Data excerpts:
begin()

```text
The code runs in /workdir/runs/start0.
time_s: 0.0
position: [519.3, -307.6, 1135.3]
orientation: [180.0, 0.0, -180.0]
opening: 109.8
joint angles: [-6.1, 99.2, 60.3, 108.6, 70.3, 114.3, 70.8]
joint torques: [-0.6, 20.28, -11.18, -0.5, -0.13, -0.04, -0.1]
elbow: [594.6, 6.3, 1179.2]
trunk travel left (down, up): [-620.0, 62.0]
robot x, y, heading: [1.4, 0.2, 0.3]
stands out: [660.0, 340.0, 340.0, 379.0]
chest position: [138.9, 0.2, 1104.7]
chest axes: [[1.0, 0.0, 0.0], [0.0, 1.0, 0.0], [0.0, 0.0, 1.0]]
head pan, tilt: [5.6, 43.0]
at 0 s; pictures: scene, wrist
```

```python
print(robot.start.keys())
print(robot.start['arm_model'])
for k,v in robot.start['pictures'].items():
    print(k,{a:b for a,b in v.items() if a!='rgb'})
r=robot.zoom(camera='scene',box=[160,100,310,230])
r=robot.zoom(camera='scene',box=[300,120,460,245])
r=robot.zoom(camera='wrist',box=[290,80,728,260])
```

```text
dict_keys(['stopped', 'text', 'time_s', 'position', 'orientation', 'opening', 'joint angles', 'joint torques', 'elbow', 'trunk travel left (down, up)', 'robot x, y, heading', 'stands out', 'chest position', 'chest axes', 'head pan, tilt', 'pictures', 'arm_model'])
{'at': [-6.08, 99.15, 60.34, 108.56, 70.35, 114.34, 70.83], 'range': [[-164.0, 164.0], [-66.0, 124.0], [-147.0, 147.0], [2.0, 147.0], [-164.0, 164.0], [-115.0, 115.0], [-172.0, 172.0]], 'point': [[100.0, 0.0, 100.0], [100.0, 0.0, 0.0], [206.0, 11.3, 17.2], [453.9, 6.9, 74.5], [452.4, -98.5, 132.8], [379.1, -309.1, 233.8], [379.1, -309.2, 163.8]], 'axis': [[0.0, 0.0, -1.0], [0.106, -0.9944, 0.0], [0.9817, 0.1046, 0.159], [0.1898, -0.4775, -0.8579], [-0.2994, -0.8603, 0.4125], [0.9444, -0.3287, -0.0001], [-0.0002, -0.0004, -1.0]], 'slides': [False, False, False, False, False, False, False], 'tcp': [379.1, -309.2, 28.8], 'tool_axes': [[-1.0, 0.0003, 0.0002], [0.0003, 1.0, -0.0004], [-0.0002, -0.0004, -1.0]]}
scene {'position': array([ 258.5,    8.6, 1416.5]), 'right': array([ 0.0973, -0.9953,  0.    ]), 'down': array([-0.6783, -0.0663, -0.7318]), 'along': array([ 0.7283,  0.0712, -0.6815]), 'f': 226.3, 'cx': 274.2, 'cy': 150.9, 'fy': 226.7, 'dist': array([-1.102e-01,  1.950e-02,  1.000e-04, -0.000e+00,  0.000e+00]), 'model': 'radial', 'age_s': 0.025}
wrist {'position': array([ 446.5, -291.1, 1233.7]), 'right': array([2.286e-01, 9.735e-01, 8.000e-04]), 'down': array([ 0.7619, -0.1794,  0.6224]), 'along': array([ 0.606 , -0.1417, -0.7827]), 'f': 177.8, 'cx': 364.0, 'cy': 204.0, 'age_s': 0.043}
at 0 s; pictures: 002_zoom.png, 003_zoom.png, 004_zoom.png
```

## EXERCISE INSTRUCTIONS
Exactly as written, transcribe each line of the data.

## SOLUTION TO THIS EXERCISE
begin()

```text
The code runs in /workdir/runs/start0.
time_s: 0.0
position: [519.3, -307.6, 1135.3]
orientation: [180.0, 0.0, -180.0]
opening: 109.8
joint angles: [-6.1, 99.2, 60.3, 108.6, 70.3, 114.3, 70.8]
joint torques: [-0.6, 20.28, -11.18, -0.5, -0.13, -0.04, -0.1]
elbow: [594.6, 6.3, 1179.2]
trunk travel left (down, up): [-620.0, 62.0]
robot x, y, heading: [1.4, 0.2, 0.3]
stands out: [660.0, 340.0, 340.0, 379.0]
chest position: [138.9, 0.2, 1104.7]
chest axes: [[1.0, 0.0, 0.0], [0.0, 1.0, 0.0], [0.0, 0.0, 1.0]]
head pan, tilt: [5.6, 43.0]
at 0 s; pictures: scene, wrist
```

```python
print(robot.start.keys())
print(robot.start['arm_model'])
for k,v in robot.start['pictures'].items():
    print(k,{a:b for a,b in v.items() if a!='rgb'})
r=robot.zoom(camera='scene',box=[160,100,310,230])
r=robot.zoom(camera='scene',box=[300,120,460,245])
r=robot.zoom(camera='wrist',box=[290,80,728,260])
```

```text
dict_keys(['stopped', 'text', 'time_s', 'position', 'orientation', 'opening', 'joint angles', 'joint torques', 'elbow', 'trunk travel left (down, up)', 'robot x, y, heading', 'stands out', 'chest position', 'chest axes', 'head pan, tilt', 'pictures', 'arm_model'])
{'at': [-6.08, 99.15, 60.34, 108.56, 70.35, 114.34, 70.83], 'range': [[-164.0, 164.0], [-66.0, 124.0], [-147.0, 147.0], [2.0, 147.0], [-164.0, 164.0], [-115.0, 115.0], [-172.0, 172.0]], 'point': [[100.0, 0.0, 100.0], [100.0, 0.0, 0.0], [206.0, 11.3, 17.2], [453.9, 6.9, 74.5], [452.4, -98.5, 132.8], [379.1, -309.1, 233.8], [379.1, -309.2, 163.8]], 'axis': [[0.0, 0.0, -1.0], [0.106, -0.9944, 0.0], [0.9817, 0.1046, 0.159], [0.1898, -0.4775, -0.8579], [-0.2994, -0.8603, 0.4125], [0.9444, -0.3287, -0.0001], [-0.0002, -0.0004, -1.0]], 'slides': [False, False, False, False, False, False, False], 'tcp': [379.1, -309.2, 28.8], 'tool_axes': [[-1.0, 0.0003, 0.0002], [0.0003, 1.0, -0.0004], [-0.0002, -0.0004, -1.0]]}
scene {'position': array([ 258.5,    8.6, 1416.5]), 'right': array([ 0.0973, -0.9953,  0.    ]), 'down': array([-0.6783, -0.0663, -0.7318]), 'along': array([ 0.7283,  0.0712, -0.6815]), 'f': 226.3, 'cx': 274.2, 'cy': 150.9, 'fy': 226.7, 'dist': array([-1.102e-01,  1.950e-02,  1.000e-04, -0.000e+00,  0.000e+00]), 'model': 'radial', 'age_s': 0.025}
wrist {'position': array([ 446.5, -291.1, 1233.7]), 'right': array([2.286e-01, 9.735e-01, 8.000e-04]), 'down': array([ 0.7619, -0.1794,  0.6224]), 'along': array([ 0.606 , -0.1417, -0.7827]), 'f': 177.8, 'cx': 364.0, 'cy': 204.0, 'age_s': 0.043}
at 0 s; pictures: 002_zoom.png, 003_zoom.png, 004_zoom.png
```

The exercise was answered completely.